Ghana's deputy minister of energy, Emmanuel Armah Kofi Buah lauded India's help in rural electrification. He cited investment opportunities in the four main basins namely East, West, Central and Voltaian basins. Jubilee Field has been discovered in the deep sea. It has 800 million barrels of recoverable oil and 17 wells are planned to be drilled in the first phase which begins in 2010, while the second phase of operation would be in 2012-13.

The executive director of the Algerian public sector, Sonatrach, Benhammou Mohammed said his country was interested in building a top position in Atlantic Basin in upstream and down stream sectors. Algeria has partnered with two Indian companies for exploration in Libya. The chairman of the Egyptian Natural Gas Holding Company, Mahmoud Latif said that his country has invited two Indian companies - Alkor and GSPC - to invest in areas of geological surveys, exploration and production of oil and gas, hydropower generation and coal sector. Egypt has reserves in the Mediterranean, Nile Delta and North Sinai. About 24 gas discoveries have been made since July 2008.The general manager of Nigeria's Oando Plc, Olu Ogunfowora invited Indian investments in the down stream sector The CEO of East Africa Essar Energy Ltd, Alok Sinha called for Indian investments in refinery's downstream sector like captive power plants and also capacity building.

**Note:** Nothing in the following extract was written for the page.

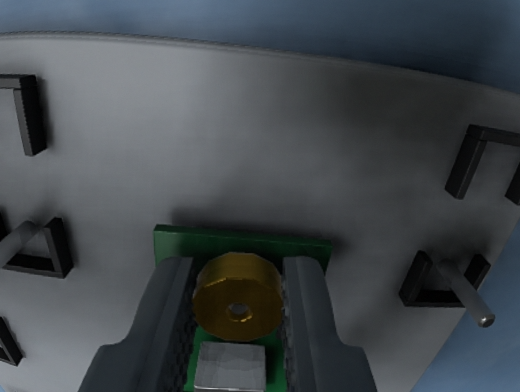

Benin's minister for petroleum and mineral research, Barthelemy Kassa informed that researches were being carried out in the coastal sedimentary basins. He invited Indian companies in some specific blocks. Kenya's assistant minister for energy, Mohamed M Mohamud informed that 15 blocks are currently available for bidding. He invited Indian participation in jetty construction, upgrading of refining technology, expansion of pipelines and additional storage facilities. Tanzania's minister for energy and minerals, William Mganga Ngeleja informed that two new gas fields - Mkuranga and Kiliwani - were expected to be developed. He solicited help for construction of petroleum pipeline from Dar es Salam to Mwanza. He invited Indian participation in infrastructure, gas-based power plants, fertiliser and cement units, coal-to-liquid technology for methanol production, CNG/PNG for domestic and transportation needs, export of natural gas and setting up of LNG terminals in PPP mode.

Uganda minister for energy and mineral development, Hilary Onek emphasised the need for petroleum production in 10 explorable blocks of Albertine Graben. He said that his country intends to develop medium to large refineries, implement short to long-term plans for developing resources and develop power sector through private sector participation.

Africa has much to give to India and the rest of the world provided the partnerships are on basis of mutual benefit and aiming at Africa's development, not exploitation. The African leaders have made this clear in different such fora hosted by India. India too has responded by announcing $ 5.4 billion loan for development of Africa, supported by $ 500 million in grants for capacity building, doubling of scholarships to African students studying in India, increasing capacity building positions under India's International Technical And Economic Programme and a duty free tariff preferential scheme to encourage African exports to India. Yet much needs to be done to bring both sides to an effective mutual cooperation.